"Will you please take it—take it away?" he said, with that wish to have something over which we associate with the dentist. So Mrs. Bilton took the turkey and thanked him, and gave it to Fanny, who carried it out to the kitchen, and Mr. Gilton gave one last look at its legs as it went through the door, feeling that now he must wake up from this nightmare. But things only went farther and became more incredible and upsetting, only that, strangely enough, that feeling of horror began to wear off, and that singular strain of association with all sorts of Christmas things to grow stronger. He himself could hardly believe that it was no worse, when he found himself seated by the littered table, with Mrs. Bilton near and Mr. Bilton over by the fire again, listening to first one and then the other, and occasionally letting fall a word himself, his conversational powers seeming to thaw out along with the snow on his greatcoat. These words themselves were a surprise to him. He was quite sure that he started them with a creditable gruffness, but the Christmas air mellowed them in a highly unsatisfactory fashion, so that they fell on his own ears quite otherwise than as he had meant they should sound. Moreover the general tenor of the conversation was exceedingly perplexing. It was all about how fine it was of him to come this evening, and how they had often regretted the hard feeling, and how things always did get exaggerated. Of course he would not have believed a word of it, if he had been able to get any grip on the situation, but he wasn't, and he just went on assenting to it all as if it were true. There came a time when Mr. Bilton cleared his throat, hesitated a moment, and then said boldly,—

"I think I ought to tell you, Mr. Gilton, that I had nothing whatever to do with the death of your dog." Mr. Gilton felt the ground slipping away from under his very feet. That dog had been his piece of resistance, as it were. "I wouldn't have poisoned him," went on Mr. Bilton, "for a hundred dollars. But," he added, with a queer little smile, "I wasn't going to tell you so, you know."

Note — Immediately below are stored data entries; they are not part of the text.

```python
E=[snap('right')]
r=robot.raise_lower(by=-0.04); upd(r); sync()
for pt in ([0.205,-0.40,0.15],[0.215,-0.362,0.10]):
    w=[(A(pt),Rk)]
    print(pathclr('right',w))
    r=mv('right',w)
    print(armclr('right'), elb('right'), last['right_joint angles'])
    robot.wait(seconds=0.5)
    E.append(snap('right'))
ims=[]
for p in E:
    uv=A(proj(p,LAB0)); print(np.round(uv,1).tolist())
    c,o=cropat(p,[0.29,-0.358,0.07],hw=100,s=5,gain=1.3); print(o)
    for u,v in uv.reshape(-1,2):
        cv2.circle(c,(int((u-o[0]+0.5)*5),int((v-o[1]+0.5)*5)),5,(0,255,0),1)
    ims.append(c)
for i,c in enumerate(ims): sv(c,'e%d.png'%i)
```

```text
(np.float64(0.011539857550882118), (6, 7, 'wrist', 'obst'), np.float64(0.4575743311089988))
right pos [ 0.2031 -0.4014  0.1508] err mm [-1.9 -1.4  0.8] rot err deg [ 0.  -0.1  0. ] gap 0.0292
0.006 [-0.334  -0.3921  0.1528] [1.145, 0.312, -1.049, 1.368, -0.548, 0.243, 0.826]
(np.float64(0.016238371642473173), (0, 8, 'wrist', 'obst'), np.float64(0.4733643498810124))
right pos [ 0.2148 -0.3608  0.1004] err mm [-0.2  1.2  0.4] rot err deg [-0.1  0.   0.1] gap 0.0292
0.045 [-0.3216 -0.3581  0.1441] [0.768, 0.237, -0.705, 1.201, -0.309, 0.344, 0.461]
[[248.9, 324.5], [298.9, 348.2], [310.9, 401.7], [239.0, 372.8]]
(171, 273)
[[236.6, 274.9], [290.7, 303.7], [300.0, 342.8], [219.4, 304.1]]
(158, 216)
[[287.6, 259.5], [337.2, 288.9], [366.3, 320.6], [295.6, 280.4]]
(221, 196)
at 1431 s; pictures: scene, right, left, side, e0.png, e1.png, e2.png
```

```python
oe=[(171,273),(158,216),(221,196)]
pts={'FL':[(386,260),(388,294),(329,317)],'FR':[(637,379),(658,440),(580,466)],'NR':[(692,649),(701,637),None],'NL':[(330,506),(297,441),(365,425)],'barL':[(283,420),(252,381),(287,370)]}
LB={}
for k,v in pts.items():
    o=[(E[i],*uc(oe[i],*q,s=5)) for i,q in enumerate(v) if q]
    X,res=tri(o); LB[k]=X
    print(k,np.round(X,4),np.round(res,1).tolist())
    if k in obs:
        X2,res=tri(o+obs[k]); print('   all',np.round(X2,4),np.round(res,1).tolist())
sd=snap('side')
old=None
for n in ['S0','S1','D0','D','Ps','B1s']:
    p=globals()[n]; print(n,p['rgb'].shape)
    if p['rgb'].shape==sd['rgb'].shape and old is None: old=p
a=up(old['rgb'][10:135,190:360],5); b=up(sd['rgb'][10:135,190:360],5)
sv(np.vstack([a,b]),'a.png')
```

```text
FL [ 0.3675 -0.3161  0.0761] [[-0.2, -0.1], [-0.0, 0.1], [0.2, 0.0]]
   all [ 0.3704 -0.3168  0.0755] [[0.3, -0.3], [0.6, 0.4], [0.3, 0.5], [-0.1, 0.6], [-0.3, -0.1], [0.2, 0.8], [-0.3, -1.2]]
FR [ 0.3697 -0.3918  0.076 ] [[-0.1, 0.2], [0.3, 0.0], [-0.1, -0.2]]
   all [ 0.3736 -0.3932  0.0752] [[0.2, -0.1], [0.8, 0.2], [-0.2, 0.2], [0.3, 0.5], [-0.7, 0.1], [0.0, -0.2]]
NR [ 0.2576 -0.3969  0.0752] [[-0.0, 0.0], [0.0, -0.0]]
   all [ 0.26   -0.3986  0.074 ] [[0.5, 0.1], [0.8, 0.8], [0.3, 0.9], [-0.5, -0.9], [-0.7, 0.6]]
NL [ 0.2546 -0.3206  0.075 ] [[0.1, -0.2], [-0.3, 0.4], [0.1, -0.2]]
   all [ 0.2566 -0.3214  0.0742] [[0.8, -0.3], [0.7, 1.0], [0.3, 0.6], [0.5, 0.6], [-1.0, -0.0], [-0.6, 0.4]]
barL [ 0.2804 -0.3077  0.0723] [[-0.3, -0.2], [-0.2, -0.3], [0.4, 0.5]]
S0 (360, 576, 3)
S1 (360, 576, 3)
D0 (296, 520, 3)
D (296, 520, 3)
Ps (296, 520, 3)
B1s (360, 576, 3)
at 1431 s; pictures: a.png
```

"Of course you wasn't," exclaimed Mr. Gilton, hurriedly, with a touch of that unholy excitement that a lapse from grammar imparts.

"We wouldn't any of us," asserted Walter.

"No," said Susan, Fanny, and Cora Cordelia.

Then it came out that the whole family had rather admired the dog than otherwise. It was here that John did really come in, his entrance sounding very much as had Mr. Gilton's. He nearly fell over when he saw the visitor, but he had time to pull himself together, for Cora Cordelia had snatched that moment for showing Mr. Gilton her gifts for the family, and he was bound hand and foot with helplessness. Then they all came and showed him their gifts. While he examined them Mr. and Mrs. Bilton carefully averted their eyes and gazed hard at the opposite wall, while Cora Cordelia urged him, in stage whispers, not to let them suspect. It was pitiable the state to which he was reduced. Of course resisting this Christmas enthusiasm was out of the question. To be sure it came over him once with startling force, as she showed him a toy water-wheel, that went by sand,—which she had purchased for her father at a phenomenally low rate because the wheel could not be made to go,—that Cora Cordelia was the very child that he had fallen over as she came hastening out of a toy-shop with a queerly shaped bundle, the day before, and so been further imbittered towards Christmas. Susan had purchased a cup and ball for her mother, and as she went out of the room for a moment, insisted upon Mr. Gilton's trying to do it and see what fun it was. If Mr. Gilton lives to be a hundred he will never forget the mingled feelings with which he awkwardly tried to get that senseless ball into that idiotic cup. At last he stood up to go—it was after six o'clock—and they went with him to the door, and wished him Merry Christmas, and sent Merry Christmas to Mrs. Gilton, and said good-night several times, and he stumbled on through the snow, this time towards his own door. It had stopped snowing as suddenly and quietly as it had begun, and the stars had come out. He gazed up at them,—something he very rarely did. They seemed a part of Christmas. Just before he turned in at his own gate, he looked back at the Bilton house and shook his fist at it, but the expression on his face was such that the very same newsboy who had accosted him earlier failed utterly to recognize him and was emboldened to offer him a paper. He too was pushing his way home with two papers left, in a somewhat dispirited way.

"I'll take 'em both," said this singular customer. "Here's a quarter—never mind the change. It's Christmas Eve, I believe—" and this when he knew perfectly well that a copy of that very same journal was waiting for him on his table. The boy looked at his quarter and looked again at his customer, and recognized him, and made up his mind to buy a couple of hot sausages on the corner, and went on his way feeling that there was a new heaven and a new earth. Mrs. Gilton was standing at the parlor window, peering out anxiously as he came up the path. She was in the hall as he entered.

"Why, Reuben," she said, "I was afraid something had happened."

Goodness gracious! As if something hadn't happened! He turned away to hang up his overcoat and tried to speak crossly.

"Well," he said, "I've lost my turkey. That's happened."